Le 19 septembre dernier, c’est au tour de l'UFC-Que choisir de soulever la question du gâchis de médicaments et de "balancer son gaspi". L'association de consommateurs affirme avoir testé des produits à base de paracétamol et d'ibuprofène, dont 80% seraient efficaces jusqu'à 30 ans après la date de péremption affichée sur les boîtes.

L'Union fédérale des consommateurs pointe du doigt "un renouvellement plus rapide des médicaments qui a un coût pour le système hospitalier et l’assurance maladie".

L'UFC-Que choisir jette donc un gros un caillou dans le jardin des puissants lobbies pharmaceutiques laissant entendre que "les critères économiques prennent le pas sur les critères scientifiques" et réclame "une évolution du cadre réglementaire".

Pas de recyclage possible

La réponse de Cyclamed ne s'est pas fait attendre.
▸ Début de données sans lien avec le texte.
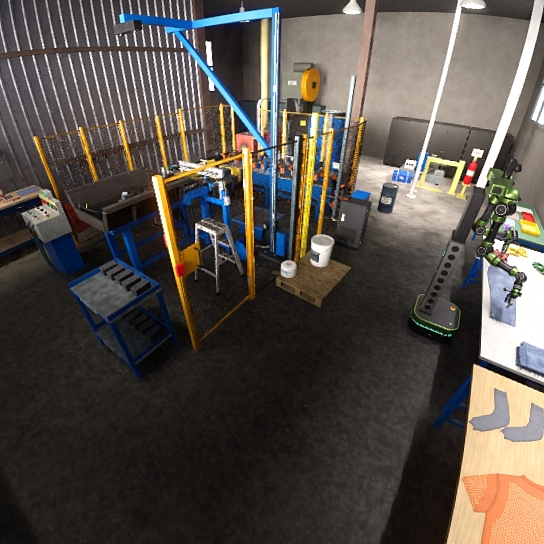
Cet éco-organisme crée en 1993, est seul agréé par les pouvoirs publics pour collecter les MNU (Médicaments non utilisés), périmés ou non, rapportés par les particuliers en pharmacie. Selon ses propres chiffres, près de 9000 tonnes de MNU (médicaments non utilisés) sont collectées chaque année, un chiffre "en baisse en 2023", affirme Cyclamed dans son communiqué. S'il "soutient l'action d'UFC-Que Choisir," il précise cependant que le nombre de produits visés par cette étude est restreint, rendant sa validité scientifique "discutable".

Cyclamed continue donc à encourager le "geste écoresponsable" des consommateurs, qui consiste à rapporter les médicaments périmés ou non utilisés chez son pharmacien, dans l'objectif de "protéger l'environnement et la sécurité sanitaire".

"Hélas, Cyclamed ne recycle rien du tout ! " répond Ghislaine Sicre, "les MNU partent dans les ordures ménagères pour être incinérés, et au-delà du gâchis, cette pollution est une catastrophe pour la planète". Convergence infirmière réclame donc la mise en place d'une "filière seconde vie" des médicaments et propose des consultations d’infirmiers "pour aider les particuliers à faire le point dans leurs armoires", avant de se rendre en pharmacie avec leurs ordonnances.

Quel remède contre ce gâchis ?

Même son de cloche pour Stéphane Pichon, président du Conseil régional de l'ordre des pharmaciens en Paca : il est inutile de stocker les médicaments prescrits. "Deux choses sont importantes, la stricte observance des prescriptions médicales, aller au bout des traitements et n'avoir que quelques médicaments de fond dans la boîte à pharmacie familiale."

Mais à ce jour personne ne répond clairement à la question "que faire avec des boîtes neuves de médicaments pour qu'elles servent à des personnes dans le besoin ?"

Depuis le 1er janvier 2009 et par décision des pouvoirs publics, la réutilisation des MNU et leur redistribution humanitaire sont interdites en France, suivant les recommandations de l'Organisation Mondiale de la Santé (OMS)."Il faut comprendre qu'il en va de la sécurité sanitaire et de la traçabilité des médicaments que nous consommons dans notre pays", explique Stéphane Pichon, "mais il s'agit également d'éviter l'émergence de marchés parallèles et de trafics en direction des autres pays".

Ghislaine Sicre invite toutefois particuliers et professionnels à se rapprocher de certaines ONG qui expédient des médicaments et matériels médicaux d'urgence vers des zones de guerre où de catastrophes humanitaires. "À condition, qu'elles soient agréées", pondère Stéphane Pichon "telles que Tulipe [autorisé par l’Agence nationale de sécurité du médicament] qui récolte et redistribue les dons d’industriels, ou Pharmacie humanitaire internationale qui contrôle toutes les dates de péremption avant expédition".

Les circuits sont donc très sécurisés, rendant la démarche complexe pour les particuliers qui voudraient aujourd’hui faire un geste humanitaire. "Cyclamed reste aujourd'hui la seule alternative au dépôt des MNU dans les ordures ménagères", conclut le représentant des pharmaciens. En attendant que les lignes bougent.